Her first night under Taliban rule Aisha Khurram, 22, He spent it without sleeping among the noise of bullets and the noise of planes evacuating foreigners. From Kabul Airport, a day he won’t forget: “In which Our soul and soul are shattered“.
“For the entire nation, to see how everything sank in an instant, this was the end of the world‘, admitted Monday morning time France Press agency This is the Afghan student, a few hours after the Taliban entered Kabul.
Khurram who represents Afghan youth at the United Nations, He was due to complete his studies at Kabul University in the next few months. But on Sunday morning she and her companions They were unable to re-enter the campus His future is more uncertain than ever.
“The world and Afghan leaders have abandoned the country’s youth in the harshest way imaginable“, he explains.”It is a nightmare for women who have studied, who are thinking of a better tomorrow for themselves and future generations“.
During 1996 and 2001, the Taliban imposed in the government a strict version of Islamic law prohibiting women from studying or working, leaving the home if not accompanied by a family member, and forcing them to wear the burqa (the veil is an integral part). in public.
Floggings and executions, including stoning for adultery, were common practices in city squares and stadiums.
However, the situation, especially in rural areas, did not improve significantly for women with the departure of the Taliban in 2001.
The Taliban has repeatedly stressed that it will respect human rights if it returns to power in Afghanistan, emphasizing women’s rights, but in accordance with “Islamic values”.
But Afghans view these promises with suspicionEspecially those who, for two decades, were able to attend university, and held positions of responsibility, especially in politics, the press, and even in the judiciary and security forces.

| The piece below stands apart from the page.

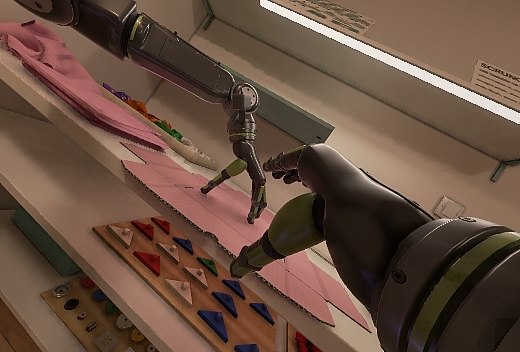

in the last 24 hours, Famous women in Kabul expressed on social media their grief to see their country and their entire lives destroyed by the Taliban..
“Today I started looking at the empty streets of Kabul, feeling terrified,” writes Fawzia Kofi, a human rights activist and former deputy speaker of the Afghan parliament. “History repeats itself quickly“.
“Fear is engraved on you, like a black birdMosca Dastagir, a professor at the American University of Afghanistan, which opened five years after the Taliban left, adds. “Open your wings and you won’t be able to breathe anymore.”
‘wipe out women’
The Twitter account of Radha Akbar, a 33-year-old woman, posted a broken-hearted emoji on Monday. “My beloved Afghanistan is drowning under my eyeswrote in a letter.
In another, we see the image (already viral) of a man covered in white The image in a shop window of a smiling woman in a wedding dress.
For Akbar, this gesture shows that they seek to “erase women from public space”, because the Taliban do not allow images of women to be reproduced.
Rada Akbar, a painter and photographer, is best known for her portraits, and an affirmation of Afghanistan’s independence and heritage.
This year she had to organize her own exhibition honoring important Afghan women online, after receiving threats.
Monday in the morning His fear was palpable. “I want to become invisible and hide from the world”, He wrote in one of his last tweets.
UN Secretary-General António Guterres said he was “horrified” to “see how the rights of girls and women in Afghanistan are disappearing”.
One of the most famous Afghan filmmakers, Sahara Karimi, said she has no intention of leaving Afghanistan. “I will not leave my country,” he declared, wiping away his tears in a video posted on Twitter.
“Many still think it’s crazy. But Insanity is what those who have wronged our country (…) do. Stupidity is what the world has shown by turning its back on us“.